In The Viral Underclass (Celadon, Aug.), LGBTQ scholar Thrasher examines how Covid-19 and other viruses expose and exploit systemic inequalities in the U.S.
Who is “the viral underclass”?
The people in society who are most affected by illness, disease, and viruses. Some of these are predictable—those living in poverty and the disabled, for example. But I also include those who are stigmatized and blamed for disease, like immigrants, LGBTQ people, casualties of economic austerity.
What insights into the Covid-19 pandemic did you draw from your research on HIV/AIDS?
This book gave me an opportunity to use the theoretical understanding I’d gotten from studying AIDS for so many years to report on the pandemic. The aha moment was when I saw that the same patterns of spread were developing around Covid. I realized these are the same maps I saw with HIV, even though they are very different viruses.
What does the book have to say about those overlaps?
This book was definitely a way to talk about economics and political philosophy, to say “this is how neoliberalism operates.” That’s a term you hear all the time, and there are all the ways it’s happening during the pandemic. I hope the book will help students and others to see that the pandemic is an illustration of how this kind of system operates.
Why was it important to interweave your firsthand experience of the pandemic with the sociological research?

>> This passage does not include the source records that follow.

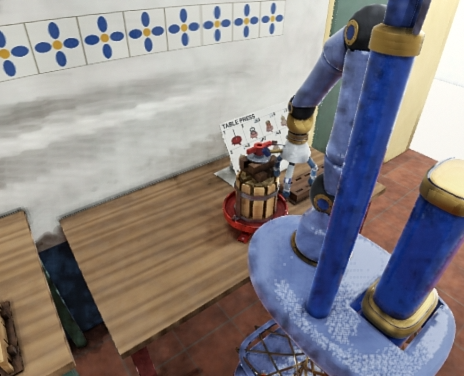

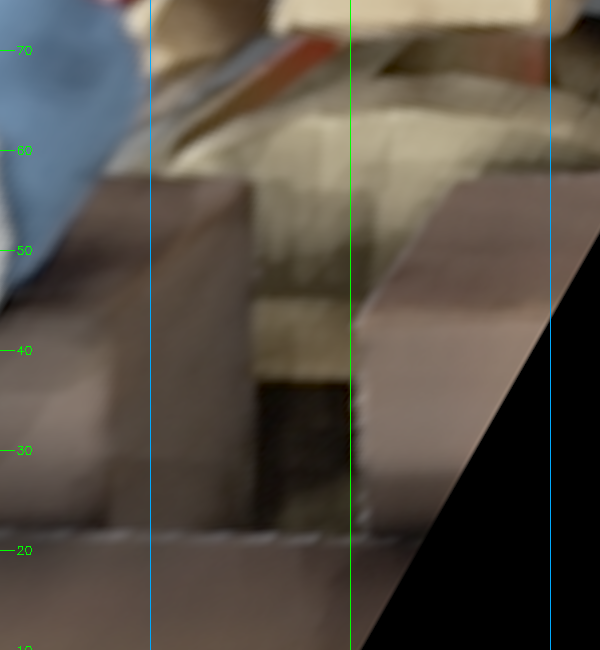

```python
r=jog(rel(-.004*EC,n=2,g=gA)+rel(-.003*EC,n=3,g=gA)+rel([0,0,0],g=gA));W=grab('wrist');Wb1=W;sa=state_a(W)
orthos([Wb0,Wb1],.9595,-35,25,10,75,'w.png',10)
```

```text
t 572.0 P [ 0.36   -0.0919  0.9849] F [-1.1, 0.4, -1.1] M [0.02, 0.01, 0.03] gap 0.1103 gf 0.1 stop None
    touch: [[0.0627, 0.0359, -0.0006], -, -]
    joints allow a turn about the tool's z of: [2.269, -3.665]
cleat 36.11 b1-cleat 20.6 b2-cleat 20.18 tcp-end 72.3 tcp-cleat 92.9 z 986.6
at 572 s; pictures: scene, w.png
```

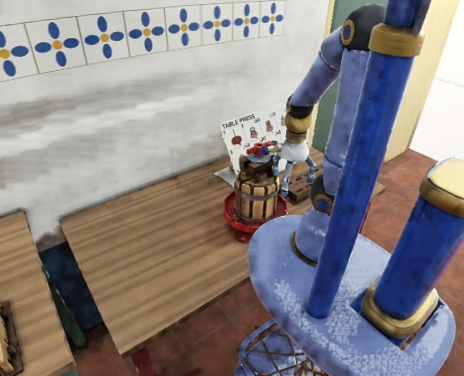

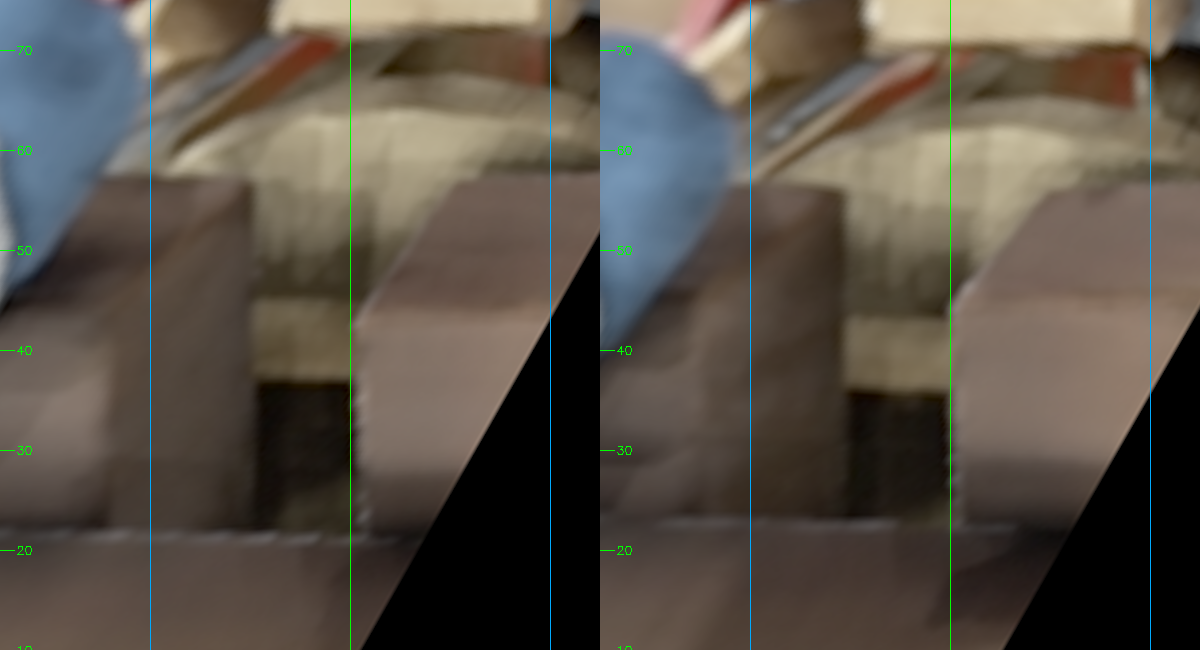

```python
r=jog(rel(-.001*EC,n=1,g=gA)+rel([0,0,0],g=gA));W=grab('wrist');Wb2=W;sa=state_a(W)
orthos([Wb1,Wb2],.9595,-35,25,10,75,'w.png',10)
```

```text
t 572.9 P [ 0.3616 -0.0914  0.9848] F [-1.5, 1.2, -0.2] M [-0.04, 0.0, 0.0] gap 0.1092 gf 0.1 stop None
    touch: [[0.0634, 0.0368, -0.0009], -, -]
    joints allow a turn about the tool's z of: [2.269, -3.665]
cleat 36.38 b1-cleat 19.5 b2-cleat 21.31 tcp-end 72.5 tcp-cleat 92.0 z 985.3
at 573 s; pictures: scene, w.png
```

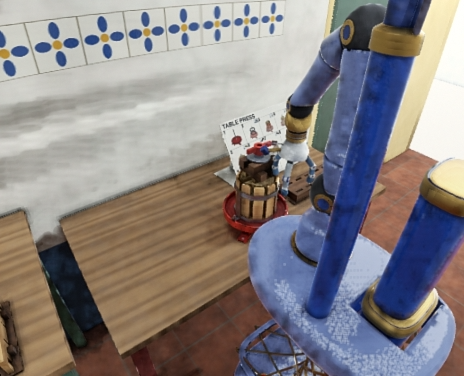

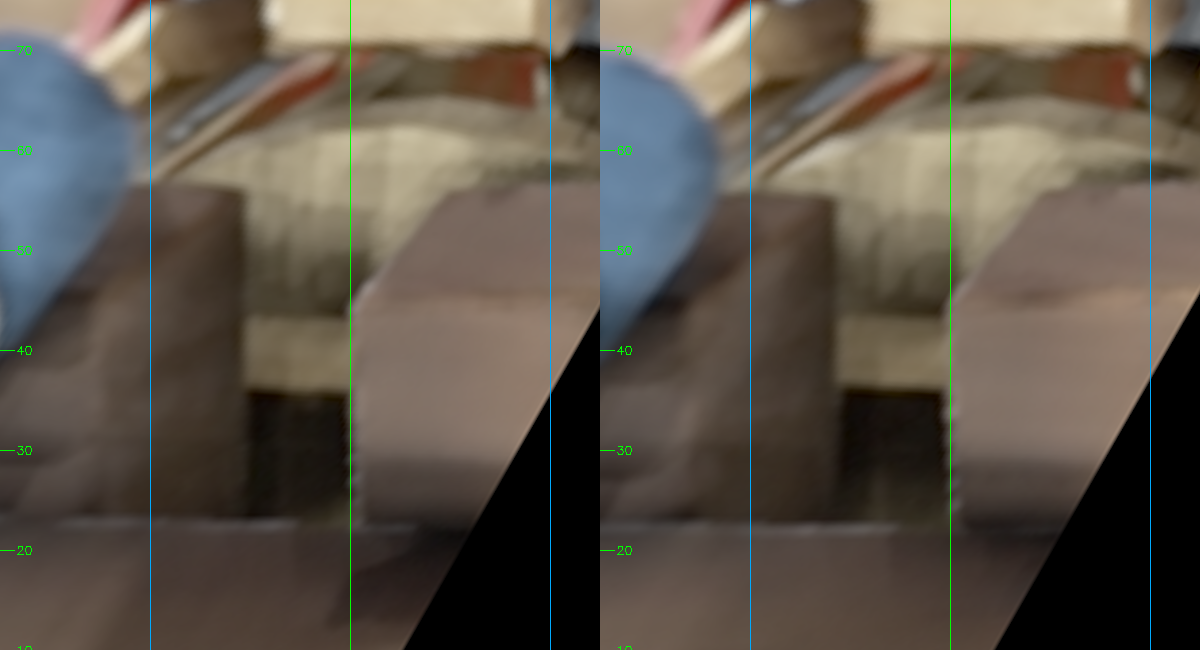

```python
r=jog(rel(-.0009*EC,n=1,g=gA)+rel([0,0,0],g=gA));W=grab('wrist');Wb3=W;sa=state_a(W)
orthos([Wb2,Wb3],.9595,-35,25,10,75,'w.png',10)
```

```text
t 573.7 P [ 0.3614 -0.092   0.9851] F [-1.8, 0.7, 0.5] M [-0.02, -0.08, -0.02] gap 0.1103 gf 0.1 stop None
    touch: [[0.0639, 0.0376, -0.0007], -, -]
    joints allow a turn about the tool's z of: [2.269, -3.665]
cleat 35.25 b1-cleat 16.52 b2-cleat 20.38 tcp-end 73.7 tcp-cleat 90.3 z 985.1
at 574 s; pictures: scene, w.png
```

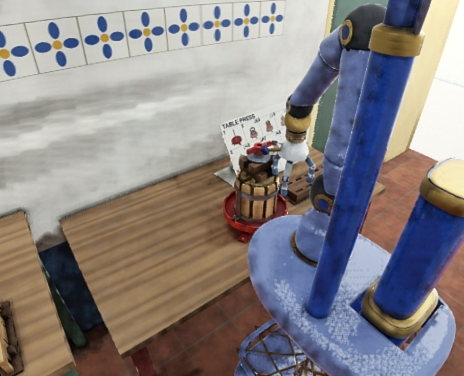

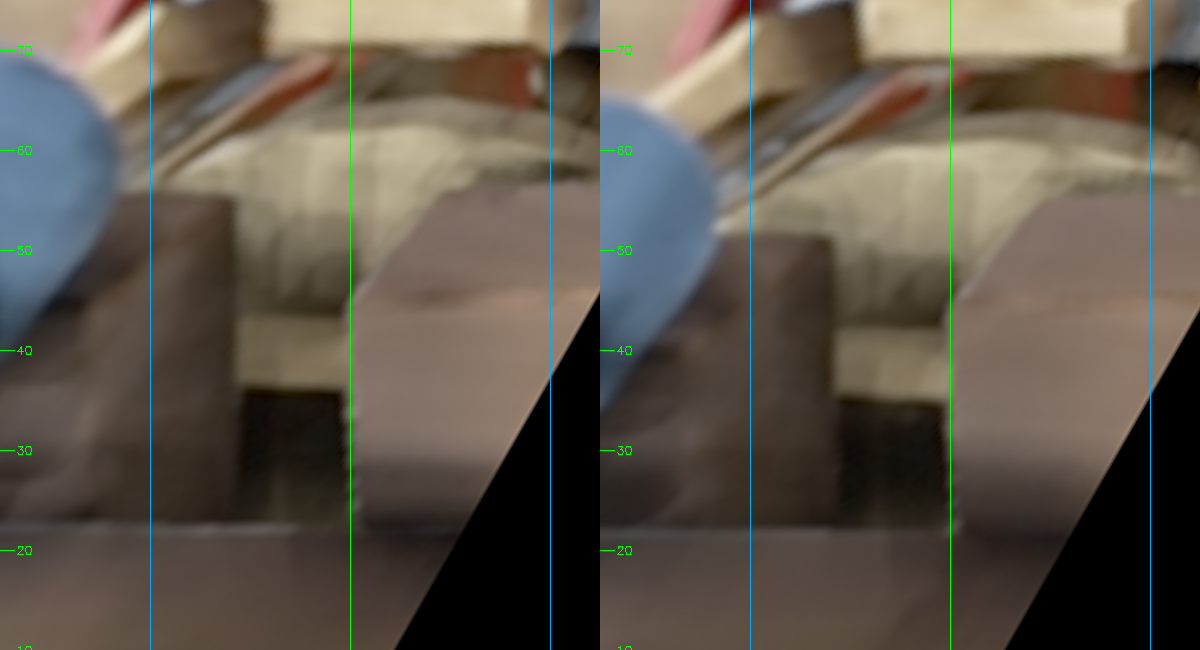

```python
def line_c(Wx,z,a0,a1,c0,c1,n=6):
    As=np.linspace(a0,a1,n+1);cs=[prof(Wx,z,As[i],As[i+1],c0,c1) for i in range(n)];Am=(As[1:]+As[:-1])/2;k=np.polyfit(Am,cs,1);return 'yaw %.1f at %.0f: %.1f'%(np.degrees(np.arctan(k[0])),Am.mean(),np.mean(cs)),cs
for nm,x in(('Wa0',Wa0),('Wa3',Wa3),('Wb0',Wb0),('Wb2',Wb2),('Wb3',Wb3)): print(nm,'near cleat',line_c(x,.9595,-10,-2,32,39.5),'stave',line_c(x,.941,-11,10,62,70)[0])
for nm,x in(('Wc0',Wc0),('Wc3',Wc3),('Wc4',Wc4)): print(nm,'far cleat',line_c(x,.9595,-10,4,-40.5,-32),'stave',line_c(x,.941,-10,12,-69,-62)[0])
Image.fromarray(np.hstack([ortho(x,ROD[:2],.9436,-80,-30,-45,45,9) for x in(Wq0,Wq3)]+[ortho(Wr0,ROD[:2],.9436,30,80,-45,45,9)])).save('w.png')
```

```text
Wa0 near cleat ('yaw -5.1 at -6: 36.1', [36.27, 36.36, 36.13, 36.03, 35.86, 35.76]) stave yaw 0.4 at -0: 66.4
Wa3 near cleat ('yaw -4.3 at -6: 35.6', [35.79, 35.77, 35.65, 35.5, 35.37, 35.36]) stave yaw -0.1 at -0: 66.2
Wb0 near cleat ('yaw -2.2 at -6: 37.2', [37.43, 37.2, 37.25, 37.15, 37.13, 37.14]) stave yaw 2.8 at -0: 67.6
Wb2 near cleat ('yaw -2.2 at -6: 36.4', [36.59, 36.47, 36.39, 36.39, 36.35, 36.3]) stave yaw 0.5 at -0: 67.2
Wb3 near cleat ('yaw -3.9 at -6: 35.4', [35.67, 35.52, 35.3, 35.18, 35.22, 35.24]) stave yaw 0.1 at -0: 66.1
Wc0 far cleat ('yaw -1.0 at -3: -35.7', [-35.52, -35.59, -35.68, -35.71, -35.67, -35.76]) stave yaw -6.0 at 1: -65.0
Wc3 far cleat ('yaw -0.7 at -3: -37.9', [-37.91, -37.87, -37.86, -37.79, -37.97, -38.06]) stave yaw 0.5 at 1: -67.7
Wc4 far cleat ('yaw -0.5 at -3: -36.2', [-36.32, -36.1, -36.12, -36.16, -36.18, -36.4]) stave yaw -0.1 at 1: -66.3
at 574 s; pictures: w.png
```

I like my writing to be welcoming, and I try to bring people along with me. I went through the experiences all of us did, of heading into this pandemic not knowing what was going to happen. I wanted to be vulnerable to the reader to let them see moments I wasn’t an authority, and to benefit from the things I’ve been able to learn, namely how the social and the political and the pharmacological and the activist and the media are all affecting each other.
What do you hope readers take away from the book?
I wanted this to be available to general readers, in particular to people who might consider themselves to be in the viral underclass and people who know the millions who have died in the United States and other countries. Beyond that, I hope there are things in this book that help validate readers’ experiences, that give them ways to think about how the world operates, but also to understand the possibilities that viruses offer us. I don’t feel our country has learned the best lessons it could’ve from Covid, but our opportunities to learn and grow from this are not over. We are in relationship with one another—our fates are interconnected—and we’ll keep having the opportunity to learn from this biological reality. I hope this book helps people think about how they can harness that possibility.